Stanford Continuing Studies offers new course for Stanford students
The course will feature high-profile speakers including Hillary Clinton, Sundar Pichai, and Cory Booker, who will examine the current state of America and its institutions.
Stanford Continuing Studies is offering a new course available to Stanford students this fall quarter. Politics 2022: America at a Crossroads will convene an eclectic group of prominent figures across fields to explore the state of America and its institutions. The course is a rare offering from Continuing Studies, which typically only offers courses for adult learners and the broader community.
“This is a great opportunity for undergrads and grad students to be exposed to some really influential and impactful leaders, and hear them discuss the challenges our nation faces, as well as opportunities for positive change,” said Jim Steyer, the course instructor.
Each week the course will feature guest speakers, including leaders in government, business, media, medicine, and academia. They will discuss the convergence of social, economic, and public health challenges that have profoundly impacted the lives of Americans in recent years, and their implications for the upcoming midterm elections. Speakers will also examine major current topics such as widening inequality, technology and democracy, gender politics, racial violence, the Supreme Court and the rule of law, and foreign policy.
Steyer, who is the founder and CEO of Common Sense Media and an adjunct professor at the Stanford Graduate School of Education, said the course will delve into the distinctive moment in which we’re currently living.
“This is a unique and challenging time for the political norms and institutions of the country,” he said. “When Stanford students assess the role of tech and media, education, foreign policy, or law and justice in our democracy, I want them to hear from the CEOs, award-winning journalists, leading thinkers, and top policymakers and politicians who are shaping America’s political future today.”
For example, the Oct. 10 class will feature former U.S. Secretary of State Hillary Clinton and journalist and New York Times op-ed columnist Nicholas Kristoff in a talk titled “The State of American Democracy.”
Other guest speakers will include Alphabet and Google CEO Sundar Pichai; LinkedIn co-founder Reid Hoffman, BS ’89; U.S. Sen. Cory Booker, BA ’91, MA ’92; U.S. Surgeon General Vivek Murthy; former U.S. Secretary of Housing and Urban Development Julian Castro, BA ’96; journalist Ruth Marcus; and U.S. Rep. Adam Schiff, BA ’82. Steyer said that his work with civil rights, education, government, and Common Sense Media allowed him to leverage partnerships and connections to secure such an impressive lineup.
Politics 2022 will convene from 5:30 to 7 p.m. for eight Mondays, starting Oct. 3 and ending Dec. 5. It is open to Stanford undergraduate and graduate students and is cross-listed in the departments of Communication (COMM 159A) and Political Science (POLISCI 82), and the Graduate School of Education (EDUC 61.) Students will receive 1 unit for completing the course, which offered credit/no credit instead of a letter grade. Any Stanford student can enroll in the course as room is available.
Stanford students will attend in-person at CEMEX Auditorium at the Graduate School of Business and non-Stanford students will attend virtually via Zoom. Most guest speakers will also attend virtually, while any potential in-person appearances will depend on the speaker’s schedule and availability.

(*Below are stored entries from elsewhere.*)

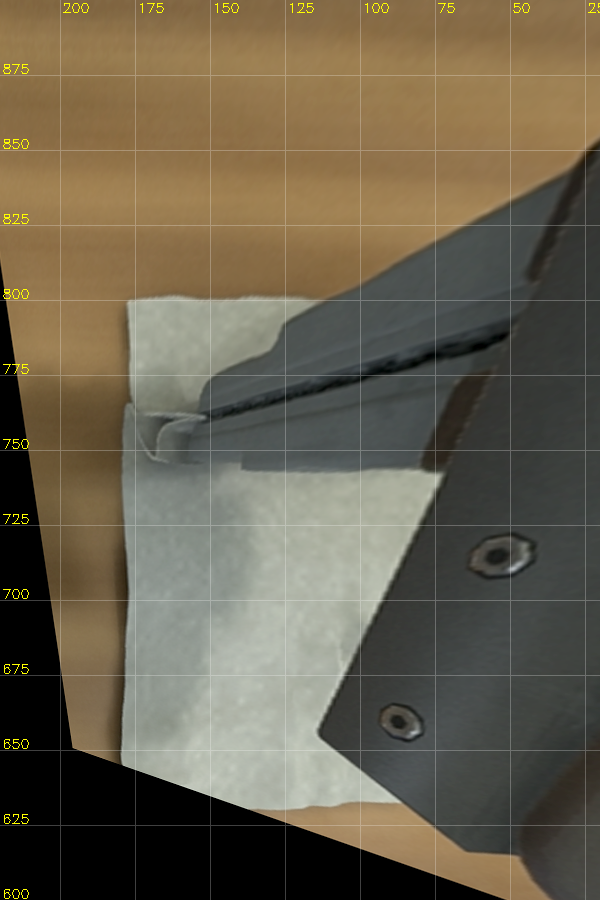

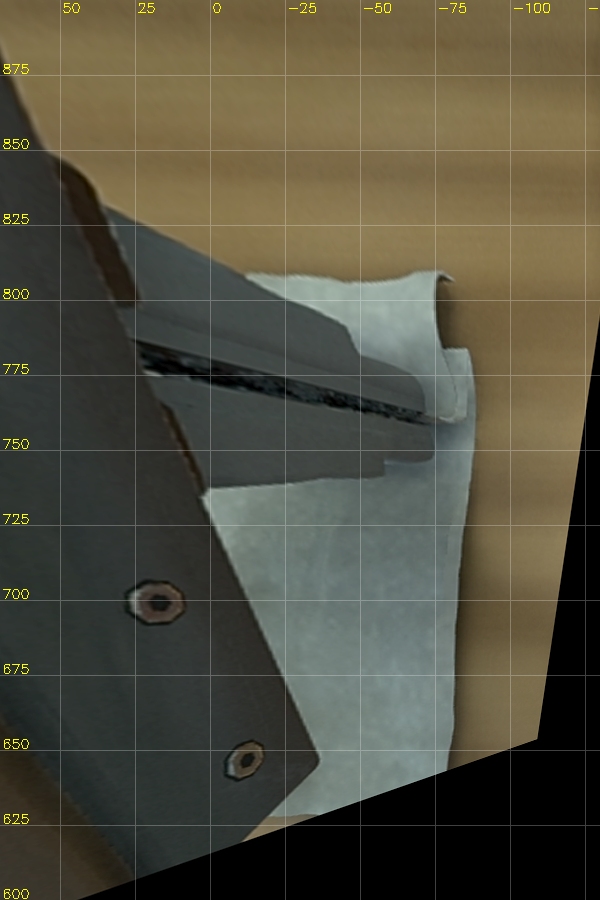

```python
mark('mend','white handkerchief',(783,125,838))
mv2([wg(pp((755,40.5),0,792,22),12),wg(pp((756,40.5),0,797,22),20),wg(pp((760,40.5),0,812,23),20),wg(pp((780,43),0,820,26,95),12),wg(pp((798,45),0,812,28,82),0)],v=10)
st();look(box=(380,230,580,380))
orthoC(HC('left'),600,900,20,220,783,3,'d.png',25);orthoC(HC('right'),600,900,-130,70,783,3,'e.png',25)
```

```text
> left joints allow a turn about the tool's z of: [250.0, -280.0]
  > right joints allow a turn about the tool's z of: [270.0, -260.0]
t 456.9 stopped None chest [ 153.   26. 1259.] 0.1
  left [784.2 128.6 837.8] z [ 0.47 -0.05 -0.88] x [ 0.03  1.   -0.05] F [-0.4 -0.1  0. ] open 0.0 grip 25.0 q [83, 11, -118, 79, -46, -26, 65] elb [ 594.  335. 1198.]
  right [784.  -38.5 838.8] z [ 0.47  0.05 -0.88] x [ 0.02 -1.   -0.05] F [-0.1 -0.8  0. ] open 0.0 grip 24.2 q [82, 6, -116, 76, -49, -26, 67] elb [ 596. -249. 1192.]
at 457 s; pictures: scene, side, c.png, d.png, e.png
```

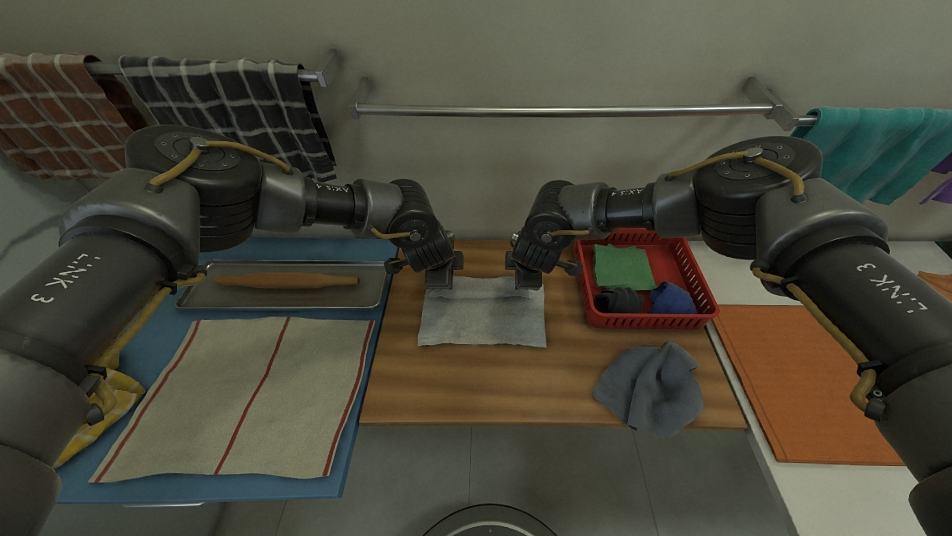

“As a longtime Stanford instructor, I’m very excited to have undergrads and grad students back in the classroom together in such a fun setting. And of course, there will also be Continuing Studies students adding key perspectives to the class,” Steyer said. “I want students to not only understand the issues we are facing in American politics, but why these issues matter to them personally – in their lives, at home for their families, and for the change they want to effect in this world.”
In 2011, ahead of the 2012 general election, Stanford Continuing Studies offered the course Election 2012 to Stanford students in the hope of increasing their engagement with and interest in the political process. Jennifer Deitz, director and associate dean for Continuing Studies, said that the course was popular enough that Continuing Studies offered a mid-term election course two years later.
“With everything happening in the country these last couple of years, Continuing Studies is making it a priority to create opportunities for intergenerational students to join with community members of all ages to participate in courses focused on political and social justice themes, as well as current events,” Deitz said.
Each year, more than 17,000 lifelong learners enroll in Stanford Continuing Studies courses in liberal arts and sciences, wellness and health, creative writing, and professional development. Courses are open to all adults and offered both online and on campus.
This fall, Stanford Continuing Studies is offering more than 120 online courses and more than 20 on-campus courses. Classes include Iconic Artworks of the Renaissance; Climate Change in Context: What Does the Past Tell Us About the Future?; 19th-Century Gothic Novels: Frankenstein and Dracula; and Ethical Data and AI: Concepts and Tools for Responsible Decision-Making.